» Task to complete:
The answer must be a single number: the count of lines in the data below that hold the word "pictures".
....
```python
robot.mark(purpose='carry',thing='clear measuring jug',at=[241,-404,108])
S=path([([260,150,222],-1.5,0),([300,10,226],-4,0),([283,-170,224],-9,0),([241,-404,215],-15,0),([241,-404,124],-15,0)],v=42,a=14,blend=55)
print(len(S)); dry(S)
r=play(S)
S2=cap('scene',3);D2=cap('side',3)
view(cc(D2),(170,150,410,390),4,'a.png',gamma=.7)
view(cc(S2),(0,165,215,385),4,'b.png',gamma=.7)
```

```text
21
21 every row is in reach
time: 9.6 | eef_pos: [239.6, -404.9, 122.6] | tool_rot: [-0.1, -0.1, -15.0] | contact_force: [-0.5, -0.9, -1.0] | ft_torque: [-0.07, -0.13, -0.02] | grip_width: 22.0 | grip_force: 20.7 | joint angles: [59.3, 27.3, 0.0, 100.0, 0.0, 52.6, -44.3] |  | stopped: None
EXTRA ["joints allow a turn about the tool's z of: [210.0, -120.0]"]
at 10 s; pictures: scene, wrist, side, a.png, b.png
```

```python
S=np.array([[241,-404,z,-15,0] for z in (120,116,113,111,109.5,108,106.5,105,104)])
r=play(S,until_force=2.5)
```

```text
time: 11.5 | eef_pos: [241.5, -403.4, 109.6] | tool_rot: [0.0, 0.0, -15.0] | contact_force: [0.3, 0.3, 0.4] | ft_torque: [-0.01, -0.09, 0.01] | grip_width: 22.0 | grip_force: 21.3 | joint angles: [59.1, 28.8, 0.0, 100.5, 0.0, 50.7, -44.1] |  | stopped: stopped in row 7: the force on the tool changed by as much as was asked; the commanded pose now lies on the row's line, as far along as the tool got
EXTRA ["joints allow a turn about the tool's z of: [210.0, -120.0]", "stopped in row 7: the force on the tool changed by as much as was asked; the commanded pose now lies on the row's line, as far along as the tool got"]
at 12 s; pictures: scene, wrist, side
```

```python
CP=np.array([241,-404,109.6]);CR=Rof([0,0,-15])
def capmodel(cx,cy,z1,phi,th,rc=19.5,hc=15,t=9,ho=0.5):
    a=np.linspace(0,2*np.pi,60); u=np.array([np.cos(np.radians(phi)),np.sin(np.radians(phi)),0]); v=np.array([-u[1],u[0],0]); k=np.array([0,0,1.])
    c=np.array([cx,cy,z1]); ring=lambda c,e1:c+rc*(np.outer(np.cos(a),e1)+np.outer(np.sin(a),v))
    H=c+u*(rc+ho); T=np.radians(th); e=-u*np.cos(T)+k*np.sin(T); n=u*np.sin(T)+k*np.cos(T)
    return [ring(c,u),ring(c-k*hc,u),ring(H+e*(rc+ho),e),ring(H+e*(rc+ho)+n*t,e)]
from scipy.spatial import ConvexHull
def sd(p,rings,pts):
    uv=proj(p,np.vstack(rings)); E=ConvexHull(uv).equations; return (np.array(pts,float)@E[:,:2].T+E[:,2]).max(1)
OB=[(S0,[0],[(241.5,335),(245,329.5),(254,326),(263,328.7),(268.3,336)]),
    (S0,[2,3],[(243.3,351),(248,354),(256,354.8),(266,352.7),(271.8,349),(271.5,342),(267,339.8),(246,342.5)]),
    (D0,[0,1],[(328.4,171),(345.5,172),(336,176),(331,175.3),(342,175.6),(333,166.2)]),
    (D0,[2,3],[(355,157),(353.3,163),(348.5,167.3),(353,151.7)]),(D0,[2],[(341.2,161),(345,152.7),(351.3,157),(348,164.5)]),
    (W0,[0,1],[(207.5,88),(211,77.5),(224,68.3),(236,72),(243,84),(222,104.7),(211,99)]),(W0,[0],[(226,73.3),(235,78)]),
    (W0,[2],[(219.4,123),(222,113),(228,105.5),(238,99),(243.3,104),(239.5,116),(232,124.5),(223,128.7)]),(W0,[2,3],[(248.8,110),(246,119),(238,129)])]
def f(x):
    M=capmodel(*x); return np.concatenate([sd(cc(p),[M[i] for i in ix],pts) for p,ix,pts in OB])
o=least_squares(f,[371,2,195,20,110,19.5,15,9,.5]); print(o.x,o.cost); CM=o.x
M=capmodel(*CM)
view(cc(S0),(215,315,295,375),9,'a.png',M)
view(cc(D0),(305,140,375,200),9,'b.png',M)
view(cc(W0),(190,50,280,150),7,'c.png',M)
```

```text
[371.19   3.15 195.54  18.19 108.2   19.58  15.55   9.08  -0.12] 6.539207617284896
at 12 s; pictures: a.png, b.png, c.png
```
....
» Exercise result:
3